The resulting essay collection, The Southernization of America: A Story of Democracy in the Balance, offers a multiracial perspective on the legacy of political polarization and the possibility for redemption when a democracy is under siege.

Cynthia TuckerIn advance of their book talk at the Atlanta History Center on April 27, Tucker shared her thoughts with ArtsATL on the “whitelash” that followed Barack Obama’s election; the ease with which Southern Baptists abandoned core theology at the polls; and the fragility of democracy absent a free press. 

ArtsATL: As an Alabamian who has covered national news and politics for decades, would you characterize the South as an outlier, or a barometer of societal values and morality in the United States? 

Tucker: When I was a younger journalist, I viewed the South as an outlier — though I have begun to reconsider that view. In some ways, the South is still an outlier: Many White Southerners remain entrenched in “lost cause” mythology; the region is poorer than other regions, less educated and more resistant to the views of “elites” and the dictates of the federal government; fewer Southern Whites voted for Barack Obama than Whites in other regions. But the “whitelash” after Obama’s election has shown how much the racial animosity of too many White Southerners has either spread to other parts of the country or been awakened in other regions. 

ArtsATL: After President Obama was re-elected in 2012, Rush Limbaugh stated, “I went to bed last night thinking we’re outnumbered . . . thinking we’ve lost the country.
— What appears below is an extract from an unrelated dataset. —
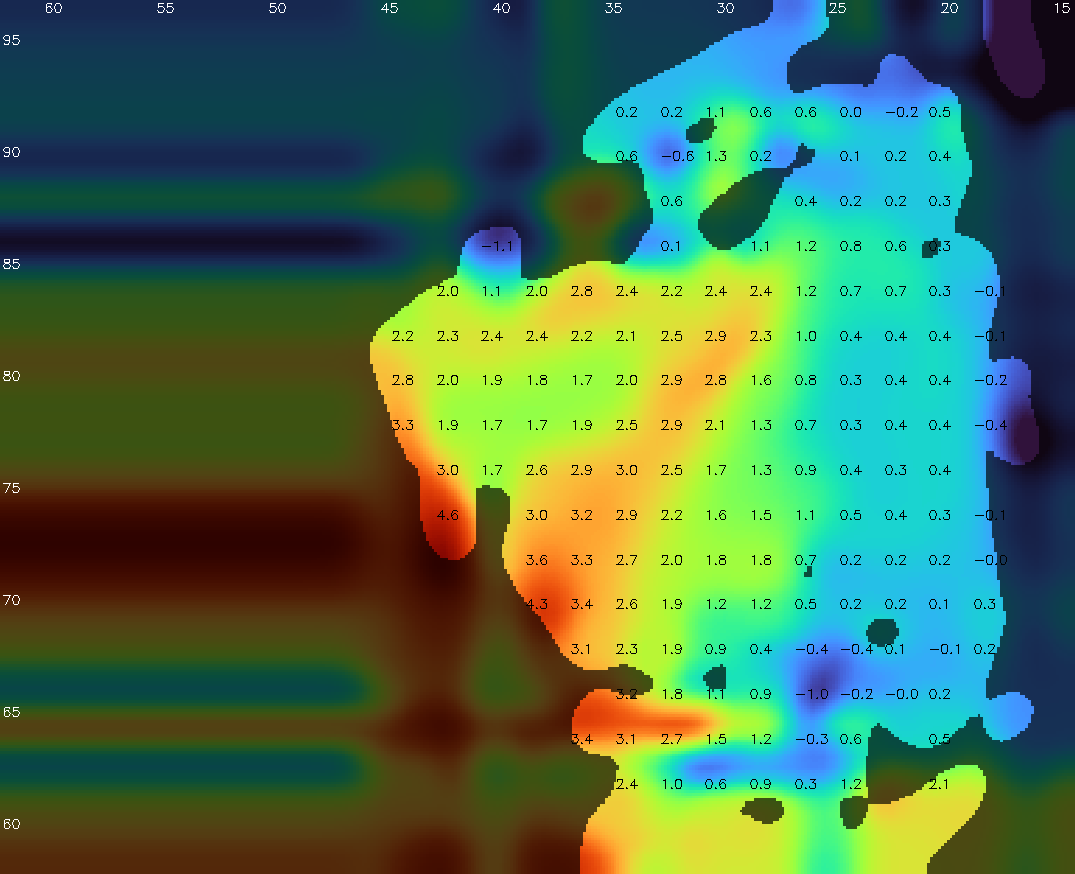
I don’t know how else you look at this.” One might argue that last year’s insurrection at the Capitol signaled the highest manifestation of this fear-mongering, while others see the lawlessness unleashed on January 6 as a harbinger of what’s to come. Where are you on that spectrum?

Tucker: Frye and I ended The Southerization of America in the same way that John Egerton [who wrote The Americanization of Dixie: The Southernization of America in 1974] ended his musings on the South — in uncertainty. None of us know which way the South or the nation will go. I have many days of deepest pessimism. The United States is one of the wealthiest countries on Earth, and despite the income inequality, the nation still provides a decent standard of living for most of its citizens, especially its White citizens. Yet, a significant minority of White people are so unhappy about the prospect of losing their status at the top of the heap — Isabel Wilkerson brilliantly makes that case in Caste —  that they are prepared to destroy democracy. Geez.
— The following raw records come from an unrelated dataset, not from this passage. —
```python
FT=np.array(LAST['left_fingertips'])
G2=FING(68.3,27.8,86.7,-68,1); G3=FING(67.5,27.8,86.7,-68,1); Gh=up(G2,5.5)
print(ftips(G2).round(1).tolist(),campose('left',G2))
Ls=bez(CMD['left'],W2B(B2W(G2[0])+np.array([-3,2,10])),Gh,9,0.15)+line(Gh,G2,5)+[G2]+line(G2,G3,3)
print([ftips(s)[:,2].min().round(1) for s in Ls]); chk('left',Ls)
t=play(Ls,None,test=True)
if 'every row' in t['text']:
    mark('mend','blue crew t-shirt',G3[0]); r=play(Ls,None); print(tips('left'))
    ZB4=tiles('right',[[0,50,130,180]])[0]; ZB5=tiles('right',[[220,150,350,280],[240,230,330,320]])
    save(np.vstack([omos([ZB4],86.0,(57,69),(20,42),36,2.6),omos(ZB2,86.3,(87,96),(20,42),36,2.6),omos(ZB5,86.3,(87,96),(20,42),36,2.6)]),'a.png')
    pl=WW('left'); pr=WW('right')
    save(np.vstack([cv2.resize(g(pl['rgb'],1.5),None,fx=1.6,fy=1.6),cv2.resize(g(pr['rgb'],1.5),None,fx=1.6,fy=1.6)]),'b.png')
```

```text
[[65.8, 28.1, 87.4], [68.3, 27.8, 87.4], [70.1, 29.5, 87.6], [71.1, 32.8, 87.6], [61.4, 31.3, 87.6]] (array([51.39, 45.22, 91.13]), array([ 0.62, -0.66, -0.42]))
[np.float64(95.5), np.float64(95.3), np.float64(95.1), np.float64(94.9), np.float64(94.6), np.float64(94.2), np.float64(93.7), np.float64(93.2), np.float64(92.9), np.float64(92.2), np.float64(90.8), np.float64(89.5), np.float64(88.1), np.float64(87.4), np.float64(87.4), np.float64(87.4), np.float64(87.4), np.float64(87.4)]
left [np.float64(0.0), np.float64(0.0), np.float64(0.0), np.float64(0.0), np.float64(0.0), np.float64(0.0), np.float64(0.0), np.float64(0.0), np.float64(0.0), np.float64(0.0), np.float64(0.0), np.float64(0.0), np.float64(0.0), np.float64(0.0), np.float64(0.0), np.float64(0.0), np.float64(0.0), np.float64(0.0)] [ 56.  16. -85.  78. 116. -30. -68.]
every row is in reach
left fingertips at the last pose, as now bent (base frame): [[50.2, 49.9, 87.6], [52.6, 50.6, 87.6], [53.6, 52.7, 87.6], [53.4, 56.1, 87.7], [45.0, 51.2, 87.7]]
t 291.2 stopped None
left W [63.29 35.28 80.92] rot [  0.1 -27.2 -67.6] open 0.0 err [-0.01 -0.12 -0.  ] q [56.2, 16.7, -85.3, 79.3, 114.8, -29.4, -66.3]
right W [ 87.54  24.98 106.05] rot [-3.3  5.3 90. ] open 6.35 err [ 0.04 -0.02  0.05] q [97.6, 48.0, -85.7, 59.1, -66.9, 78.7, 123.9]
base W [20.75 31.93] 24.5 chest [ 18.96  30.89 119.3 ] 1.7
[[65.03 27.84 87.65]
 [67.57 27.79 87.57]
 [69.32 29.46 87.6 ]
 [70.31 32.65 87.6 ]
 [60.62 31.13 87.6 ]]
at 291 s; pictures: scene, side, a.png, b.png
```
On the other hand, I see hope in the election of both Raphael Warnock and Jon Ossoff. I saw hope in the 2020 summer of Black Lives Matter protests, in which people of all races participated. People of color have joined with a minority of Whites to save this democracy more than once, and we seem prepared to do it again. Go, Stacey Abrams!

I use the word “minority” intentionally here. Obama never received a majority of White votes; neither did Biden. A majority of White Americans voted for Donald Trump both times. 

Frye Gaillard
Co-author Frye Gaillard is Tucker’s colleague at the University of South Alabama. (Photo by Rachel Smook)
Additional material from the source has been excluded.